Beside the dock was our small dinghy, empty but for a figure in a dark cloak who was climbing into it. I ran down the dock, nearly slipping on the wet wood. 

“Stop!” 

The Traveller regarded me with shock and guilt. For a moment, it felt as if the ground beneath me had become the ocean. 

“Amelie. You should be asleep—” 

I knelt down and grabbed her by the wrist. She winced, but she didn’t pull away. 

“Peter was right about you! What are you stealing?” 

“Only the boat, love, and I’m sure it’ll come back soon enough.” 

There was a strange, fervent light in her eyes as she looked towards the horizon. 
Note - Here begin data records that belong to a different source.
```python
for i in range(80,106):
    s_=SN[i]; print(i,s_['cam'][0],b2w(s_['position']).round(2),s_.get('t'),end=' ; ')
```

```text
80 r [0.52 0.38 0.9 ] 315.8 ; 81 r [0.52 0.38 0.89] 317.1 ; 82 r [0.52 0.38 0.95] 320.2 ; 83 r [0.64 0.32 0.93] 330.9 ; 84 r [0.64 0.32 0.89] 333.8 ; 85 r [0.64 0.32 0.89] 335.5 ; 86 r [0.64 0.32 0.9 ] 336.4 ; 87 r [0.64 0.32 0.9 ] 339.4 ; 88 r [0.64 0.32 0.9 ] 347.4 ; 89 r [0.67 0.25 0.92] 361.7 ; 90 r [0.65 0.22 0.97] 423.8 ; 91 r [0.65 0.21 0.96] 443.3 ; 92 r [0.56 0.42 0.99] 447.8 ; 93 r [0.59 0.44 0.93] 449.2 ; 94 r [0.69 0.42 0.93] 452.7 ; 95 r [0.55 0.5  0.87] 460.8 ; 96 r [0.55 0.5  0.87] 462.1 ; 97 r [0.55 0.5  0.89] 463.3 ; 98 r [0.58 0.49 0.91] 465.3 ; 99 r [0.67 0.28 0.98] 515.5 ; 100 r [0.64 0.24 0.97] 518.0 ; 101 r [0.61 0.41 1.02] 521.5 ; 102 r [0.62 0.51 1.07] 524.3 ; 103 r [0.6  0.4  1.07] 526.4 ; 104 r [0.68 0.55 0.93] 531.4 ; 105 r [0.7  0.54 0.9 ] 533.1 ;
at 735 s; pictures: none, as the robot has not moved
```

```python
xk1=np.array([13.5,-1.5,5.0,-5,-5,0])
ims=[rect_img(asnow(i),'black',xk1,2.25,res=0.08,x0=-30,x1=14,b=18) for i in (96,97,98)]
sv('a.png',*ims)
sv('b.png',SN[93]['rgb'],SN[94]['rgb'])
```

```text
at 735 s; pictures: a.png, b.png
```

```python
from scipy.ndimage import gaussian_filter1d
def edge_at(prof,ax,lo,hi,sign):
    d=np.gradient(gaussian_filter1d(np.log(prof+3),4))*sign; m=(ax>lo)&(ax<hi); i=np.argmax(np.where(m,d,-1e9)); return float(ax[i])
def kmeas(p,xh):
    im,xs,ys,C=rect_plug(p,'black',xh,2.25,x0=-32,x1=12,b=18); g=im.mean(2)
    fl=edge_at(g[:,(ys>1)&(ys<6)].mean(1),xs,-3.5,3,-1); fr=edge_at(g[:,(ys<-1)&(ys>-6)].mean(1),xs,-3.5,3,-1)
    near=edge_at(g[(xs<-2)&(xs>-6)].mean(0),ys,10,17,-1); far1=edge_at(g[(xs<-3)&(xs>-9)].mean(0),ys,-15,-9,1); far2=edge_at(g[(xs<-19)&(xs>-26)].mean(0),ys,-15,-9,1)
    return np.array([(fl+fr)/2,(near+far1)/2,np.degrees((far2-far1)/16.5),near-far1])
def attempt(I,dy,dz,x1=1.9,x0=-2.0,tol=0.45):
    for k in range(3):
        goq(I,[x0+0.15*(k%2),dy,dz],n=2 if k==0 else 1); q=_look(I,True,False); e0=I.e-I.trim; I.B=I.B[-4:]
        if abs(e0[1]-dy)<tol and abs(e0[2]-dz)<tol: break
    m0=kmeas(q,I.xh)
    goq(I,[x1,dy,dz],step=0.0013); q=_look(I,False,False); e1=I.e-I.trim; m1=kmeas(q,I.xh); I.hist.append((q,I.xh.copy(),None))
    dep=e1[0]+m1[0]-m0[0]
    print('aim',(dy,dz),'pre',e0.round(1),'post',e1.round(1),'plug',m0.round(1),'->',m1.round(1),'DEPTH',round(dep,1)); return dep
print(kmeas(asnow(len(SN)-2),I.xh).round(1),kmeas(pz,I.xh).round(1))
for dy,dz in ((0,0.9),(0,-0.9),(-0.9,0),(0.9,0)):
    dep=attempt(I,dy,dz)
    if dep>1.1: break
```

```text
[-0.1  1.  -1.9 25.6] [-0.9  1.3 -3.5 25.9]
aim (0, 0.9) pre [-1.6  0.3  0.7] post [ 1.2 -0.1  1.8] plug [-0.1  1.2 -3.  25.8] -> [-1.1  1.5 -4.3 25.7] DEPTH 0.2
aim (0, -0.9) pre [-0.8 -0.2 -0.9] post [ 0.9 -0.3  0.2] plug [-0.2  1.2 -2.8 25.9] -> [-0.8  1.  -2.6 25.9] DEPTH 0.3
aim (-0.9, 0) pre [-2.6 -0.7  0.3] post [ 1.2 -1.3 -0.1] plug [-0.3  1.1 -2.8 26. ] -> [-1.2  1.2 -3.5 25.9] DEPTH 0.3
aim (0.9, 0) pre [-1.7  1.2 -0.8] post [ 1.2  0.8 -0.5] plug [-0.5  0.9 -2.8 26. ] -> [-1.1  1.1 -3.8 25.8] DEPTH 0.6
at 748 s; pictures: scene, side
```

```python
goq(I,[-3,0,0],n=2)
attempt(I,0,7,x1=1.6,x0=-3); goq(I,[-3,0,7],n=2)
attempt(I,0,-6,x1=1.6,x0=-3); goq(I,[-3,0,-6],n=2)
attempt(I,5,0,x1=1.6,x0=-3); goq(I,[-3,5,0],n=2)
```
“I’ve remembered, Amelie. I know what I’m meant to do. I’m sorry, but I have to move on.” 

“You have to stay here! Aren’t you happy?” 

She paused. A wave threw the boat against the dock, and she stumbled forward.

“That doesn’t matter. I have to keep going. That is why I am the Traveller. Not the tourist. Not the refugee. I have no home to return to. I have no Peter, no light, no Blackrock. But you, Amelie — you do. What I wouldn’t give to be like you!”

Another wave soaked us in freezing spray. She ran a rough thumb over my cheek, then pulled me close, her thin lips meeting mine. The taste of salt filled my mouth.

“Please,” I repeated hoarsely, unable to see anything but her wide, dark eyes. “Whatever I have, I risked it all for you. Please, take me with you. I will be your home.” 

The Traveller looked at me, then down at the rough wood of the dinghy, then back out to sea. 

“Amelie—” 

She kissed my eyelids gently, one at a time.

“No.” 

She was gone before I opened my eyes. From the South, a wind began to blow.